GENERAL LAY KNOWLEDGE
Our society holds that humaneness, acting as befits a human person,2 is a fundamental value. In everyday parlance, humaneness means causing no avoidable harm or distress to any sentient being. Patients are vulnerable sentient beings; and patient care is inhumane if it causes them avoidable harm or distress by being harsh or restrictive without being justified by necessities of therapy or of safety. Merely by being lay, lay people can potentially identify aspects of patient care that they feel are oppressive or unkind and that their everyday knowledge tells them can have no therapeutic justification. They can see things that are invisible to professionals and managers, who sometimes seem blind to patients’ pain or hardship.3 Some examples are: windowless labour rooms for women in childbirth; frosted glass in GPs’ waiting rooms that shuts patients off from the view outside; hard, slippery benches; noise droning in from outside a surgery or hospital ward; abrupt receptionists; nurses or doctors addressing older patients by their first names without seeking their permission. To identify obvious instances of avoidably distressing care like these, lay people need only a capacity to feel disturbed by what they see, hear, or read, and the confidence to say so.

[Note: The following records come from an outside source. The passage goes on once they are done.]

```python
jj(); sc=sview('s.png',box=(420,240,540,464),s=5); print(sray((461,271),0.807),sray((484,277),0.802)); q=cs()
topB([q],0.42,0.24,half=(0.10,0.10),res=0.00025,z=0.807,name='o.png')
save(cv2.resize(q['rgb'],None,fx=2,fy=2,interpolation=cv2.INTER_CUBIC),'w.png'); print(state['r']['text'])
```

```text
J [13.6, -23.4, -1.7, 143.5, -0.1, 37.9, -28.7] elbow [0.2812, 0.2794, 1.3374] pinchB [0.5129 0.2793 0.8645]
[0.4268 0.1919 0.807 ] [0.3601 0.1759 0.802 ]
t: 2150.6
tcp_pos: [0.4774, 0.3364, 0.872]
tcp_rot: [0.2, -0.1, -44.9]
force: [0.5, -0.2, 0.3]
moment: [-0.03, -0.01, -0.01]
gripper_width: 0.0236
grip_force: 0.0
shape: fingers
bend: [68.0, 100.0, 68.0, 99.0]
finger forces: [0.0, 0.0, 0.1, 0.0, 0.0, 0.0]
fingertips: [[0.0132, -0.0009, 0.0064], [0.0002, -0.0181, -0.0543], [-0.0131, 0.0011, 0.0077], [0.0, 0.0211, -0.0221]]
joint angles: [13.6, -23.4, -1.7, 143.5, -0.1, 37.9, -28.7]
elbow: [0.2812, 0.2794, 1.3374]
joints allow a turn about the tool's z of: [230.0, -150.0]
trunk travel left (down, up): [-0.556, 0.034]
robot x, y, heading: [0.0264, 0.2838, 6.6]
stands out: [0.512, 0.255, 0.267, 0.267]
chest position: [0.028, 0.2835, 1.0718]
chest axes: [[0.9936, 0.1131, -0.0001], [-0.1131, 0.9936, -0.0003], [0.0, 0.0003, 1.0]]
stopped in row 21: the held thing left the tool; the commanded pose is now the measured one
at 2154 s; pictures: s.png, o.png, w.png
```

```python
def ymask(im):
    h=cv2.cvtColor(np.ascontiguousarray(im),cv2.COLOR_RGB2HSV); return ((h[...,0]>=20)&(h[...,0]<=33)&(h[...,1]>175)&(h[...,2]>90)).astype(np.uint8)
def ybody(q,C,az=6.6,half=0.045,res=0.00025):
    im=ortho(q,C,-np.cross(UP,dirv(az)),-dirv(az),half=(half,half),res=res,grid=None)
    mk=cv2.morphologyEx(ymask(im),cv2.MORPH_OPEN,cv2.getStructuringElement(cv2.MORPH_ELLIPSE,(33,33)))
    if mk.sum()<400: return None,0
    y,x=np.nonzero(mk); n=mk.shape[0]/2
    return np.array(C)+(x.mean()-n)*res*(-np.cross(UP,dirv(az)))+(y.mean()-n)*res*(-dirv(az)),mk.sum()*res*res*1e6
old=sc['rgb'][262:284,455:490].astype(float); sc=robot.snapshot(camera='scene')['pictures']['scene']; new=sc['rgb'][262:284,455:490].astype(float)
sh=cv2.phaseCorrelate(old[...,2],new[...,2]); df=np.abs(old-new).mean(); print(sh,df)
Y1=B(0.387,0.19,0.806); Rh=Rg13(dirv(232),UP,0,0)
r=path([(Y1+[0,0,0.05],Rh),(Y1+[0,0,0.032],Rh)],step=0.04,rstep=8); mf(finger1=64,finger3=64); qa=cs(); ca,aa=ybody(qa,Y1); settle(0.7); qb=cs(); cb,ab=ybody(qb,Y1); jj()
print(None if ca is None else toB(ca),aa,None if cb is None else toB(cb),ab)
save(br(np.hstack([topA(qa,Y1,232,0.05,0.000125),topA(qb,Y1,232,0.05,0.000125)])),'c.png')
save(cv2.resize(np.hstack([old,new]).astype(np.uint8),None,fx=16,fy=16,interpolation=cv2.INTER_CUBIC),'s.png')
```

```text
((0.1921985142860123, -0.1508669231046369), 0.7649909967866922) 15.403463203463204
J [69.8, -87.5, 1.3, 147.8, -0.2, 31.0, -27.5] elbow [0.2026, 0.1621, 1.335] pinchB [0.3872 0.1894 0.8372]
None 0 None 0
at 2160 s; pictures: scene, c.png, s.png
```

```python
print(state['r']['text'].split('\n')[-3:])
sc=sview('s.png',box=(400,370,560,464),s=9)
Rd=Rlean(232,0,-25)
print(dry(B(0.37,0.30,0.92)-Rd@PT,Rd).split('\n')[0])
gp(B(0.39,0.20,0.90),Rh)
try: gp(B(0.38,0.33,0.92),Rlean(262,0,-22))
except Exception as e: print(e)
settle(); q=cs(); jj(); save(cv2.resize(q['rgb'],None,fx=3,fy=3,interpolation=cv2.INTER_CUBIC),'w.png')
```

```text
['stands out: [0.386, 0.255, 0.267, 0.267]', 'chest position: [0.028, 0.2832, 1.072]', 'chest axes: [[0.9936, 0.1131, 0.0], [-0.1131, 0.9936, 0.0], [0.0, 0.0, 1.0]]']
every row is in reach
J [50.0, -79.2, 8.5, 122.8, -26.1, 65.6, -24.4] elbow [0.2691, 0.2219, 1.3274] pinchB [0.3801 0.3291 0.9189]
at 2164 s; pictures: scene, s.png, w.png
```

SEMI-SPECIALISED LAY KNOWLEDGE
Lay people sometimes see things that surprise or disquiet them, but don’t know whether they are justified by therapeutic or safety reasons. Taking flowers to patients in hospital has long been traditional in the UK. But many hospitals now ban them, even in geriatric or long-stay wards. That denies patients pleasure, deprives them of symbols of support and love, removes a pleasant topic of conversation between nurses and patients, and makes wards look bleak. But the justification for the ban, that bacteria in the water in flower vases might harm patients, has no microbiological evidence to support it.4 To know that and be able to argue against the ban, lay people have to consult the internet or read general professional journals, such as the BMJ, or find out what other hospitals are doing. This kind of knowledge goes beyond general knowledge but is neither esoteric nor highly specialised. Severely restricted visiting times in adult wards can be crowded and tiring for patients, and stressful and inconvenient for visitors. Brief standard appointments for GPs instead of flexible ones where patients can book a long or a short consultation impose limitations on what patients (and doctors) can say. Members of patient participation groups in general practice, non-executive directors in trusts, and members of the medical royal colleges’ lay or patient advisory groups are in good positions to identify such instances and to use semi-specialised knowledge to argue for change.
SPECIALISED LAY KNOWLEDGE
Specialised lay knowledge is a loose body of knowledge, originating largely from patient groups, patients’ units of social action, and built up from their disquiet.5 It has two aspects, the political and the experiential, easy to separate conceptually but in practice closely entwined.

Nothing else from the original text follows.